Lesson 4
Pronouns: Interrogative, Relative,
Demonstrative, and Indefinite
Use an
interrogative pronoun
to form questions.
Interrogative pronouns are who, whom,
whose, what, and
which. Other interrogative pronouns are
whoever, whomever, whatever,
and
whichever.
Whatever gave you that absurd notion?
Use a
relative pronoun
to begin a subject-verb word group called a subordinate clause.
The
last senator who stabbed Caesar was his friend Brutus.
RELATIVE PRONOUNS
who
whom
what
which
that
whoever
whomever
whatever
whichever
whose
Exercise 1
Draw one line under each interrogative pronoun and two lines under each relative
pronoun.
Who would have imagined how some of the famous car designers started out?
1. Frederick
Henry Royce, who as a boy served as an apprentice on the Great Northern Railroad,
later started his own company.
2. Royce Limited, a company that manufactured electric cranes and dynamos, did not make cars.
3. The
industrialist, whose origins had been in poverty, achieved considerable success with his
cranes by the age of forty.
4. What interested Royce about the possibility of making a car?
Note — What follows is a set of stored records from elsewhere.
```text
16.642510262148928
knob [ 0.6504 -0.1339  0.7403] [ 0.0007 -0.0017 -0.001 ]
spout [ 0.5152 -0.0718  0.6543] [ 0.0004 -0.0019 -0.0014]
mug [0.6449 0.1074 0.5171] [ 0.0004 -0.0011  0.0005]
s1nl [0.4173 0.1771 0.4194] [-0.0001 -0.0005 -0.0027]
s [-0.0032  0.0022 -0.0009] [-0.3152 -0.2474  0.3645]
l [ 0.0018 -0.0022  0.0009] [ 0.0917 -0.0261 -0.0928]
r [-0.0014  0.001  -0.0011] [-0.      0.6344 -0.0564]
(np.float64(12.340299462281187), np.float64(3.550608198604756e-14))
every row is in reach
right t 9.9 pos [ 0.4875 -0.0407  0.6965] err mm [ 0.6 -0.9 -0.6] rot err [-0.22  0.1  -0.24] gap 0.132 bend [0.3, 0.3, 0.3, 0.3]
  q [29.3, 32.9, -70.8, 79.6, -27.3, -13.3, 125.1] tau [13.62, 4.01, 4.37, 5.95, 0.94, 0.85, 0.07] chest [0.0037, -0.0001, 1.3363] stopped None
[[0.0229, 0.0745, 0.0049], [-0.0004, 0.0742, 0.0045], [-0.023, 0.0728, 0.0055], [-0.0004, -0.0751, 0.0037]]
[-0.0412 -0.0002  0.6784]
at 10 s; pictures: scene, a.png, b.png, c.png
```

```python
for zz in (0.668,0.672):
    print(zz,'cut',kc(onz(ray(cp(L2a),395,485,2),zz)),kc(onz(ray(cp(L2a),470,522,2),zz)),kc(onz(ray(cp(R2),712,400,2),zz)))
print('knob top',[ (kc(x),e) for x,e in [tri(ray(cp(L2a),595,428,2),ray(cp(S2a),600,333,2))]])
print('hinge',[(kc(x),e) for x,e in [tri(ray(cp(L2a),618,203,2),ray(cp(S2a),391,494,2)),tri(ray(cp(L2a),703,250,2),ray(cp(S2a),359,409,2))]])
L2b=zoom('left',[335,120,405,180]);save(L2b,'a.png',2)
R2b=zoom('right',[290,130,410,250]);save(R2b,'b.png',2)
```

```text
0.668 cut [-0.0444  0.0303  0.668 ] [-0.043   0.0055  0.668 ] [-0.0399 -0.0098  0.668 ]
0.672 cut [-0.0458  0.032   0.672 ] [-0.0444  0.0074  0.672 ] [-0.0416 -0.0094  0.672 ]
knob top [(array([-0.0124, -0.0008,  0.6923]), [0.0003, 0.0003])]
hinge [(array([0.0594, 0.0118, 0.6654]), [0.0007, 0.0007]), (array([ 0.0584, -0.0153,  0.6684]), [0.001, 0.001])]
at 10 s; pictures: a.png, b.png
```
5. We do not know for certain what Royce’s answer to that question would have been.
6. Whatever
his dreams were, the fact is that the former rail shop worker had developed poor
health.
7. His friends encouraged him to buy an automobile, which they
hoped would get his mind off
his condition.
8. In those early days all autos, which were fascinating to almost everyone,
delighted engineers
prone to tinkering, adjusting, and improving.